A fundação não fica isenta das exigências da legislação. Muitos profissionais da área da cultura querem fazer tudo sem "burocracia", mas isso é inviável. Dentro dos limites legais, no entanto, é possível realizar uma administração voltada para o uso racional dos recursos públicos.
Ainda que a fundação possa obter recursos de suas próprias atividades, é muito difícil conseguir sua auto-suficiência econômica. Entretanto, os esforços para reduzir a dependência das atividades da fundação dos cofres municipais devem sempre ser priorizados.
EXPERIÊNCIAS
O exemplo mais conhecido de fundação cultural de municípios brasileiros é o de Salvador-BA (2.072 mil hab.), onde a Fundação Gregório de Matos, com status de secretaria municipal, tem forte presença na vida cultural da cidade.
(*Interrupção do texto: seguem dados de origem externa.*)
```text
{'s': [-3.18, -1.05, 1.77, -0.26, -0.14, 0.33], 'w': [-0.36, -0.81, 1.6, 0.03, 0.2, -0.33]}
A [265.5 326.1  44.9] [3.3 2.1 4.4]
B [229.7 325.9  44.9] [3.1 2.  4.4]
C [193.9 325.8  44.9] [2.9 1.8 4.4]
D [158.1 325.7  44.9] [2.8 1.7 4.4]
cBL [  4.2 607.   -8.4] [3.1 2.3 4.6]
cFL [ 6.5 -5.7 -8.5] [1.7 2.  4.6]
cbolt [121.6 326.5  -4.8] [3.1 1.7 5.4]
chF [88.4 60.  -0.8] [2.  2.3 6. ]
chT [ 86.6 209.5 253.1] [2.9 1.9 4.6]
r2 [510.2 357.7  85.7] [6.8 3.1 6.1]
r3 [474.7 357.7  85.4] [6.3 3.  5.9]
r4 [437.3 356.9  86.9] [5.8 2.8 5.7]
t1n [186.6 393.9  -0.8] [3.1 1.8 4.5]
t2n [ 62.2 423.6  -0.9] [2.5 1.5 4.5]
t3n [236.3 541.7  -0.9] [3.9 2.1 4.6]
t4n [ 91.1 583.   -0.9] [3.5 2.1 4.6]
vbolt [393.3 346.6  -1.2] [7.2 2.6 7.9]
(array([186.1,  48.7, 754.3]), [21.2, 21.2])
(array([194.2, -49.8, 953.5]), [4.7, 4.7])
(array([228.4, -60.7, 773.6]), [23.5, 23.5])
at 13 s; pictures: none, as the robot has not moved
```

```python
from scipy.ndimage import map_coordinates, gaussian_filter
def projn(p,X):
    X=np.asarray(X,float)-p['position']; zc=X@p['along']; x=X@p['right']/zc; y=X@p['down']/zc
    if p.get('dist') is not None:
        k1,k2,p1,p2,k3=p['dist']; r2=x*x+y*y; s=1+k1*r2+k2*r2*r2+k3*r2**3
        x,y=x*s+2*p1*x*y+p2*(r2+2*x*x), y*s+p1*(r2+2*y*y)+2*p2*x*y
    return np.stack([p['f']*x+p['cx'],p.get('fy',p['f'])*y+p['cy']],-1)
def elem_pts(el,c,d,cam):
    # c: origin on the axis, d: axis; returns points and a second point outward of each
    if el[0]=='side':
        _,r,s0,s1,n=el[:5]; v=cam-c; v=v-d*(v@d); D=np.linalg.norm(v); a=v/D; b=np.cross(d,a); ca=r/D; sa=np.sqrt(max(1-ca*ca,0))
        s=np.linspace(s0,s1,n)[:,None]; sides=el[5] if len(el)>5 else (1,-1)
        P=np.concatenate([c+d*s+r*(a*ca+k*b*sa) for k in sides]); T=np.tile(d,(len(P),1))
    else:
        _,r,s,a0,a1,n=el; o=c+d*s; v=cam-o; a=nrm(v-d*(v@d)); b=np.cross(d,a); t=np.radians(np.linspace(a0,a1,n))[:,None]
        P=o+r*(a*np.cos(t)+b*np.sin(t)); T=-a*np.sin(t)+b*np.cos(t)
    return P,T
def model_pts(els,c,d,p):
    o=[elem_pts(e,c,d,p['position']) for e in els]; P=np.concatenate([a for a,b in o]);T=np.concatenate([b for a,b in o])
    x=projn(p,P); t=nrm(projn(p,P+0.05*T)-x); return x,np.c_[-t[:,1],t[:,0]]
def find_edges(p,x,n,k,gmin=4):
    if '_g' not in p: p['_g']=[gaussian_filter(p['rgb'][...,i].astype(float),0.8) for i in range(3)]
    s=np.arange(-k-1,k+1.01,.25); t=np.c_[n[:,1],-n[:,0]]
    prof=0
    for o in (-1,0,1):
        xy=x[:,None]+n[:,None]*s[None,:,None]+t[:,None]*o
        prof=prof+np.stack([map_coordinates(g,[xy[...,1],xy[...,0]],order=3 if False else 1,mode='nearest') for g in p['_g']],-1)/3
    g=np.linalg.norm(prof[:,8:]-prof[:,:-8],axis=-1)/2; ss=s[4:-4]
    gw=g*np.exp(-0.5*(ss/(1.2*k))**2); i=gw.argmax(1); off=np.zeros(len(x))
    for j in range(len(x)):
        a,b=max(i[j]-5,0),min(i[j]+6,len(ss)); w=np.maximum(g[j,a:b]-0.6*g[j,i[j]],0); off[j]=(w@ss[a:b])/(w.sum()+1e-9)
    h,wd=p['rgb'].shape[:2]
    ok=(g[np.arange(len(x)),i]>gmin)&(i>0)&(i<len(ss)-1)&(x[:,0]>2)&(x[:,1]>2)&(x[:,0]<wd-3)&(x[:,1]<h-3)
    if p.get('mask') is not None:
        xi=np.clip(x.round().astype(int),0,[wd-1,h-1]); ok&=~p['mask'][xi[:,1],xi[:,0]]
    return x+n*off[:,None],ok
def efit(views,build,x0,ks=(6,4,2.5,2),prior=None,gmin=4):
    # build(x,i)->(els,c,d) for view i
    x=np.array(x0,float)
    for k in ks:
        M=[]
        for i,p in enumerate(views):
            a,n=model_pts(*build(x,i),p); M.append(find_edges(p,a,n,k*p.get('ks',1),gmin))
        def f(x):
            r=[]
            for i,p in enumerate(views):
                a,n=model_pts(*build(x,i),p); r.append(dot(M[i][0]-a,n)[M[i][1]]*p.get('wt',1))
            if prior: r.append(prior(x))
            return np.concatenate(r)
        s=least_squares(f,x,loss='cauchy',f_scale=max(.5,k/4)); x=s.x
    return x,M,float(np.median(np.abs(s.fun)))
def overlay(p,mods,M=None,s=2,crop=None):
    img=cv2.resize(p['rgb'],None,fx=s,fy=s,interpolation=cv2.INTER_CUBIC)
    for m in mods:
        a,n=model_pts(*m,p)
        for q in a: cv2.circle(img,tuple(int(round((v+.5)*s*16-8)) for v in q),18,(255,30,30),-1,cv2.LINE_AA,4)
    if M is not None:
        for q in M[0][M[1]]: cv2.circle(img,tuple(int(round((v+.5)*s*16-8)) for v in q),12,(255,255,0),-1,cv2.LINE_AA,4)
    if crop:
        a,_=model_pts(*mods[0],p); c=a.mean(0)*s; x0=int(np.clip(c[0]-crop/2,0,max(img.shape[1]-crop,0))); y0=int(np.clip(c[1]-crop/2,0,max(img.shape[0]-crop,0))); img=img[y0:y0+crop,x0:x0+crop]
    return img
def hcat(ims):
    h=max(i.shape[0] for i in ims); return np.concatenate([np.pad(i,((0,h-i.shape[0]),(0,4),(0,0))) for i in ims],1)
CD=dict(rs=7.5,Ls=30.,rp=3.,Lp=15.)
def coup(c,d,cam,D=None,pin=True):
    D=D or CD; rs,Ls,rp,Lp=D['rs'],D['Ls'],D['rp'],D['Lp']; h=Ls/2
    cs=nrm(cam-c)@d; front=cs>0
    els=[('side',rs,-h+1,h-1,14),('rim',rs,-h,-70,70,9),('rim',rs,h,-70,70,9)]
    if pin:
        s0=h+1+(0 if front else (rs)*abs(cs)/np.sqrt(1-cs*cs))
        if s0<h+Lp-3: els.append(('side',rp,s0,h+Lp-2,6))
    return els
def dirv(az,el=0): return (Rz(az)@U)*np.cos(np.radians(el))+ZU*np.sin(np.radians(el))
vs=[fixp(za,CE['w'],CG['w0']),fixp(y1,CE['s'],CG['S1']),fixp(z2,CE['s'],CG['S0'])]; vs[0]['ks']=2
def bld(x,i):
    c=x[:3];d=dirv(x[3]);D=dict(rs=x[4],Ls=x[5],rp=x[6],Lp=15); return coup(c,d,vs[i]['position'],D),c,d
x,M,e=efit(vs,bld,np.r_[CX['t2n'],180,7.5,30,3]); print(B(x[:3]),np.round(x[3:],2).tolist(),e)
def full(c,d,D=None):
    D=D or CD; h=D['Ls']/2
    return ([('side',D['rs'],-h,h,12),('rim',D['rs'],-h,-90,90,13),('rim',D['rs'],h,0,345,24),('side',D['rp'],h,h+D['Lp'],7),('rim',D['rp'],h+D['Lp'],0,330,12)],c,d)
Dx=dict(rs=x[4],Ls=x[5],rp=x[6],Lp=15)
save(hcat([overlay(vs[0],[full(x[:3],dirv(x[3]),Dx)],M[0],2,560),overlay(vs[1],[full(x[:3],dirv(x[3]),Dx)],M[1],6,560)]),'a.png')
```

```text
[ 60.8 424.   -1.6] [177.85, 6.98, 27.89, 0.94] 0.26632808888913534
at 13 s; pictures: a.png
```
S. José dos Campos-SP (442 mil hab.) tem uma fundação pioneira, operando desde a década de 60. Além de administrar dois teatros municipais, a Fundação Cassiano Ricardo possui atividades importantes de formação artística e de produção e divulgação cultural na periferia da cidade.
Curitiba-PR (1.313 mil hab.) possui uma fundação cultural que realiza desde atividades com artistas internacionais até oficinas de formação artística nos bairros. Opera diversos equipamentos culturais como cinemas, bibliotecas e pinacoteca. Participa, também de programas de outras áreas da prefeitura, como o de coleta seletiva do lixo.
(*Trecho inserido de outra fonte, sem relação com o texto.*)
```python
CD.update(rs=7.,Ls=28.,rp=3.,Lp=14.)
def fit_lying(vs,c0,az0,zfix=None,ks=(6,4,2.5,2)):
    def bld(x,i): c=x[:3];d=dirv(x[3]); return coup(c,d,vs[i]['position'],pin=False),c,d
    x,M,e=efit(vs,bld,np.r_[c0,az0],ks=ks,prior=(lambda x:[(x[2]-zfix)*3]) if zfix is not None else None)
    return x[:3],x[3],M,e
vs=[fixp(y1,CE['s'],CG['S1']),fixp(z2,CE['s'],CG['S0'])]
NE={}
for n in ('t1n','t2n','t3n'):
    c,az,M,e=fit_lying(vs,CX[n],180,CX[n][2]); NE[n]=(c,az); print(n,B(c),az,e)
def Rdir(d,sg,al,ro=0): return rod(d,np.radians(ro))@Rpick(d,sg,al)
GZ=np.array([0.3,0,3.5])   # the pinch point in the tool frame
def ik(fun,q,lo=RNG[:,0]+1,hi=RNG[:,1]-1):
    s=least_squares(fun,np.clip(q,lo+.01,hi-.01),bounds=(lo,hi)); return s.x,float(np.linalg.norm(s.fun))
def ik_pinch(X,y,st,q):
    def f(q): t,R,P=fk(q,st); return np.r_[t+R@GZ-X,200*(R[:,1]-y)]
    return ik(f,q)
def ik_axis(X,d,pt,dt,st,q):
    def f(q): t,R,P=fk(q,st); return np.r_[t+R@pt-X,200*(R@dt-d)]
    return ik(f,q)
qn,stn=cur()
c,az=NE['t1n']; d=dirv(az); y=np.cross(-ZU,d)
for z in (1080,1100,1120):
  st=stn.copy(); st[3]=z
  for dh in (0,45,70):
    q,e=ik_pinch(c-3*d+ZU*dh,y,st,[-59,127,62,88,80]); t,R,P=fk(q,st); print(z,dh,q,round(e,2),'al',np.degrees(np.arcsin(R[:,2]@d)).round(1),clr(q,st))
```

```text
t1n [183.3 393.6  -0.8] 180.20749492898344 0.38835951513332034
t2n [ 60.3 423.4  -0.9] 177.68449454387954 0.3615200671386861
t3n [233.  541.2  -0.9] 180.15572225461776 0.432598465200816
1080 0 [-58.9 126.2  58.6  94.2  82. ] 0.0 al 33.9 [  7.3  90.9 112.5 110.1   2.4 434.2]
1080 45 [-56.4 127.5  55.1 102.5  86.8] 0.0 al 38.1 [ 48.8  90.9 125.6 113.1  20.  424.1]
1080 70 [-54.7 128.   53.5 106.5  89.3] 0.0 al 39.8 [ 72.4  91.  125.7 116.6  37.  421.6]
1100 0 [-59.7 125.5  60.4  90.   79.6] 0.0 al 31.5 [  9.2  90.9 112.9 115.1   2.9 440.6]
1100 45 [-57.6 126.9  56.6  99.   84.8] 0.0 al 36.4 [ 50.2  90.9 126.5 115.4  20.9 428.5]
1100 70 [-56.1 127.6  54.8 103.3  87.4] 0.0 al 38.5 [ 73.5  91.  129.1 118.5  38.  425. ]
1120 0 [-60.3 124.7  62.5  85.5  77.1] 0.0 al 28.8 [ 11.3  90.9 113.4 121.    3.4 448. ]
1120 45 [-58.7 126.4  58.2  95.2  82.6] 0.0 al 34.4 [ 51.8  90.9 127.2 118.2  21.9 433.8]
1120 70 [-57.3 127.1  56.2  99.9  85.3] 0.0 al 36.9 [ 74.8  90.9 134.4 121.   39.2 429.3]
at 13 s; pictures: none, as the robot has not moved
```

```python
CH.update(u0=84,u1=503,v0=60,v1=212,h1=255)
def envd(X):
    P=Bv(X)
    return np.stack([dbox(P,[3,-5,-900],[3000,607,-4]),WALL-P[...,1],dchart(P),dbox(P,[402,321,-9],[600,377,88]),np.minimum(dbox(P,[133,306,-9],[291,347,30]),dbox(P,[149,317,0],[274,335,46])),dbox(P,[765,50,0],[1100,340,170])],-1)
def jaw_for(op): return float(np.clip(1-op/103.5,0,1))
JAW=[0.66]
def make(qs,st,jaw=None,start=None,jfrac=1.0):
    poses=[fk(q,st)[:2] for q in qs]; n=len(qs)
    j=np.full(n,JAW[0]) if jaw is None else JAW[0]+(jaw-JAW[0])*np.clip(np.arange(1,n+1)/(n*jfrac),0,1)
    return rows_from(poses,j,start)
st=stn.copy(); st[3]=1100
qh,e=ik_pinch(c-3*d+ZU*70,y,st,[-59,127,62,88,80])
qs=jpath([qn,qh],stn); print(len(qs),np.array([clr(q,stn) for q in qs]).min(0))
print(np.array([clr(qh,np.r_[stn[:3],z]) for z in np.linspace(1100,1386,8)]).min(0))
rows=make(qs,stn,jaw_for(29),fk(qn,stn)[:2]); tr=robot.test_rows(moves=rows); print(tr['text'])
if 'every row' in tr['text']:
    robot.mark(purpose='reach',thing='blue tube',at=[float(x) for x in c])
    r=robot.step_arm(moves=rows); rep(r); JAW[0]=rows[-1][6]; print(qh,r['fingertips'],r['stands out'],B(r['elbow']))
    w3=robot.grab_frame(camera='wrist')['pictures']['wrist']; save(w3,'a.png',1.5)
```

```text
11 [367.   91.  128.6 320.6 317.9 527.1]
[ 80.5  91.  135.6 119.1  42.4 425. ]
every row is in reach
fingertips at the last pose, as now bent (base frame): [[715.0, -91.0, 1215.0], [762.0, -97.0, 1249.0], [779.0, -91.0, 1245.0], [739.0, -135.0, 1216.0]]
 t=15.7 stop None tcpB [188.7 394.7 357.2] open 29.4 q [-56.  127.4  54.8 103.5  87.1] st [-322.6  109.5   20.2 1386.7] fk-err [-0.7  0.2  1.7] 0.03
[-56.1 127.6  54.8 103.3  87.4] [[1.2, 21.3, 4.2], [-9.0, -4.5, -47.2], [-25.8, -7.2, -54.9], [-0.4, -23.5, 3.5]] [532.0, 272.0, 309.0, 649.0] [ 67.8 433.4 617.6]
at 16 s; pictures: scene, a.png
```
Juiz de Fora-MG (386 mil hab.) possui a Fundação Cultural Alfredo Ferreira Lage, que atua na promoção e divulgação de eventos culturais locais, nacionais e internacionais, operando equipamentos como bibliotecas, videoteca e teatros.
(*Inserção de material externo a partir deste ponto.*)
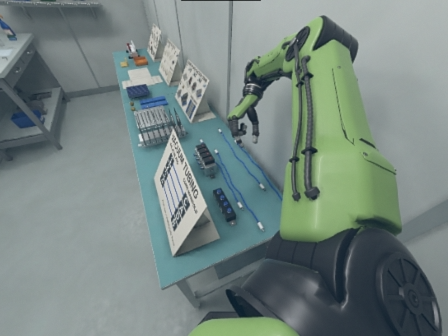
Em 1993, iniciou-se uma das mais recentes experiências. Jacareí-SP (164 mil hab.) implantou sua fundação cultural, constituindo uma entidade bastante "enxuta", que opera nas áreas de patrimônio histórico, formação e promoção de eventos.
RESULTADOS
A principal vantagem da implantação de uma fundação cultural é a possibilidade de executar a política cultural com mais agilidade do que utilizando a infra-estrutura administrativa da prefeitura. Este benefício, entretanto, só se mantém se a autonomia administrativa da fundação não gerar uma superestrutura tão pesada quanto a prefeitura.
Nenhuma fundação trará resultados positivos se for transformada em um organismo de grande porte. O segredo de seu sucesso irá residir, exatamente, na capacidade da administração municipal em mantê-la funcionando com número pequeno de funcionários. A fundação cultural tende a se apresentar com maior visibilidade junto à população. É mais fácil conseguir apoio da sociedade para os projetos culturais do governo municipal, pois a fundação fica diferenciada da prefeitura e assume uma identidade própria, mais próxima à sociedade. Se existirem mecanismos democráticos de gestão da política cultural e da fundação, esse benefício se vê multiplicado e pode, inclusive, contribuir para que projetos de grande impacto na sociedade não sejam interrompidos nas mudanças de governo.
Na fundação, os funcionários administrativos podem se especializar nas necessidades e especificidades da área de cultura. Esta vantagem é mais expressiva na compra de bens e serviços e organização de eventos, onde normalmente as áreas de cultura localizadas na administração direta encontram mais dificuldades.
A fundação pode obter outras rendas, além dos recursos do orçamento municipal, através da cobrança de ingressos, concessão de exploração comercial de espaços de suas instalações, doações, parcerias com a iniciativa privada e venda de publicações, cartões ou outros produtos. Essas receitas adicionais podem ser integralmente aplicadas nas atividades da entidade.
* Publicado originalmente como DICAS nº 18 em 1994
Dicas, é um boletim voltado para dirigentes municipais (prefeitos, secretários, vereadores) e lideranças sociais. Os textos buscam oferecer informações sobre técnicas e práticas de gestão que contribuam para o avanço da democracia, otimização da aplicação e uso dos recursos públicos, promoção da cidadania e melhoria da qualidade de vida.